Her face was drained of color, the disgusted tears standard to the grieving package. She planted both hands on the sink, knelt over and threw up with a painful retch. She turned on the sink and flicked on the garbage disposal. She washed out her mouth and shook her head.
“None of this adds up, Andy. Why are we even alive? We’re very lucky that rat stumbled down the stairs and broke its neck. Can you imagine what would’ve happened if it didn’t? I don’t want to die like that, not tortured, or, or devoured.”

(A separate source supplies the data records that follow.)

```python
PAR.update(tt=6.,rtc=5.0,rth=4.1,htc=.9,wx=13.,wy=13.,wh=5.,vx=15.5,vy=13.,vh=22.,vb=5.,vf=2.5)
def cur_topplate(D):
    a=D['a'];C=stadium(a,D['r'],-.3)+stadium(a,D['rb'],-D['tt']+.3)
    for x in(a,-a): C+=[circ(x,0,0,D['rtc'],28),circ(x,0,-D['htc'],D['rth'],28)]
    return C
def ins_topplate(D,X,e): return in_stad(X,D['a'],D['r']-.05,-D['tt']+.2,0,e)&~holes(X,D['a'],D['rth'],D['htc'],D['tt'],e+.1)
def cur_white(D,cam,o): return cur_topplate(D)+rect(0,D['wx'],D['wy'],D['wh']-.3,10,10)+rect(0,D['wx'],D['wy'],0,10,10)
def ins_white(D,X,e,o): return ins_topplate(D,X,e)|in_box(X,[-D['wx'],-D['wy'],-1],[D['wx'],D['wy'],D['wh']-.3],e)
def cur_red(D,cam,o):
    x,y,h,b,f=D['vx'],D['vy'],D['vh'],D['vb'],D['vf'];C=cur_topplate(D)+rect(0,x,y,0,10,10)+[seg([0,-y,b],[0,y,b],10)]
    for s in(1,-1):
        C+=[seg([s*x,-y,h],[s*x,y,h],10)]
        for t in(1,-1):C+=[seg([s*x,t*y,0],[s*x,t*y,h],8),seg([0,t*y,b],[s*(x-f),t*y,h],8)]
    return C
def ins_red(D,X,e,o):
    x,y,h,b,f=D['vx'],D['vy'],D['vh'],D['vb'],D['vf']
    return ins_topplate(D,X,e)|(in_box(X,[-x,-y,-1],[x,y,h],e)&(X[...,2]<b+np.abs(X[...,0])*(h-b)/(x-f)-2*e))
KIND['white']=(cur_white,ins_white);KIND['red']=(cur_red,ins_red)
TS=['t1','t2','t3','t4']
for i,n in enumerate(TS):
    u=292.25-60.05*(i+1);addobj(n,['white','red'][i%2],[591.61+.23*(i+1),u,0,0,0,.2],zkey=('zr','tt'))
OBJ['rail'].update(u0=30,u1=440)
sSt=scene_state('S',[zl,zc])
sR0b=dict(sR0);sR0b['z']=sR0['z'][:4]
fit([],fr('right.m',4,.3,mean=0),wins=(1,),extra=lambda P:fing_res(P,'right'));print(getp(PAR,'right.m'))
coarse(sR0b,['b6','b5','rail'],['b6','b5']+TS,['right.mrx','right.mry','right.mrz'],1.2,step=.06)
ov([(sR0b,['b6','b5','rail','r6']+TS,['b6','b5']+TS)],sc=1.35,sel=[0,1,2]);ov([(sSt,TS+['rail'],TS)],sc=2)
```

Andy forced out the next words. “It’s out of our hands what’s going on. A logical explanation is too much to ask right now. We can guess all night or we can try and call for help. I’m sorry your father’s gone. He’d want you to be safe no matter how you two got along. Nobody can say where that rat came from or why the locusts attacked us. We’ll worry about it when we’re somewhere safe. Somebody has a shit-load of explaining to do, but for now, let’s get the hell out of here.”
She washed out her mouth again and wiped her face dry with a hand towel. “Okay.” She picked up the knife. “But I’m not going anywhere without a weapon.”
He lifted up the meat tenderizer. “You got it.”
They walked outside and checked each direction. He turned to Mary’s truck. The windows were smashed, the hood over the engine removed and the engine block was serrated by teeth-shaped markings.
“The vermin destroyed the truck. Why would it do that?”
He was shocked himself. “I, well, I don’t know.”
“What do we do now?”
He studied the surrounding woods. So far, it appeared to be unoccupied. They wouldn’t get anywhere staying at her house, and now that they didn’t have transportation, they had no choice but to walk to his house and make the call from his cell phone. It was the logical choice, but also the dangerous one.
“I guess we walk to the house.”
She grimaced at the suggestion. “I hope nothing else is out there.”
“Me too.”
2
The walking corpses were on alert at the Ryerson house. Four manned the windows and the fifth one was stationed across from the blank screen. The decayed fingers scanned the reels to make the next choice after The Hospice Massacre ended. Stacks of reels were shoved aside, sorted through with haste, for the corpse wanted something more devious and devastating. The town would die, and after that, the surrounding cities and towns would follow. The spirits of the dead demanded a movie torturous and sadistic beyond reason.